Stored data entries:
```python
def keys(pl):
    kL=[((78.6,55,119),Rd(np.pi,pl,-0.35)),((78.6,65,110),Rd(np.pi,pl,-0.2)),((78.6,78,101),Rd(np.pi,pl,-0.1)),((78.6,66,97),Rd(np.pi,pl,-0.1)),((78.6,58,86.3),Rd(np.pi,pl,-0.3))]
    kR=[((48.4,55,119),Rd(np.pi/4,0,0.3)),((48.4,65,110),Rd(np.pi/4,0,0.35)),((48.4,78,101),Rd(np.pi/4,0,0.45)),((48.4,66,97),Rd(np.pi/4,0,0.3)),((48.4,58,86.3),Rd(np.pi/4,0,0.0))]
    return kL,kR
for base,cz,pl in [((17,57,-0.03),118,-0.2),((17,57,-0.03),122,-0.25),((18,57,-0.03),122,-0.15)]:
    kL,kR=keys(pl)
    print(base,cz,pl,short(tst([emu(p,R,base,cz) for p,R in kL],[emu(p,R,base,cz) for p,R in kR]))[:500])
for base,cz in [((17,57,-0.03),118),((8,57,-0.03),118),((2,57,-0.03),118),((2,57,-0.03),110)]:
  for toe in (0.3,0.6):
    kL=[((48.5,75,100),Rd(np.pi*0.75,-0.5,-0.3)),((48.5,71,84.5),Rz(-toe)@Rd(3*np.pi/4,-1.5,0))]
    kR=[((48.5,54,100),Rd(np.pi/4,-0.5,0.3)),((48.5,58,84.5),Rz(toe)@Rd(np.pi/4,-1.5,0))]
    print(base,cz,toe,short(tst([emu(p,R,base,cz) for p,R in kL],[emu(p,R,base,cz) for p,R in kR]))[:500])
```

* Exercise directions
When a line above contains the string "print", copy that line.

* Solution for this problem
    print(base,cz,pl,short(tst([emu(p,R,base,cz) for p,R in kL],[emu(p,R,base,cz) for p,R in kR]))[:500])
    print(base,cz,toe,short(tst([emu(p,R,base,cz) for p,R in kL],[emu(p,R,base,cz) for p,R in kR]))[:500])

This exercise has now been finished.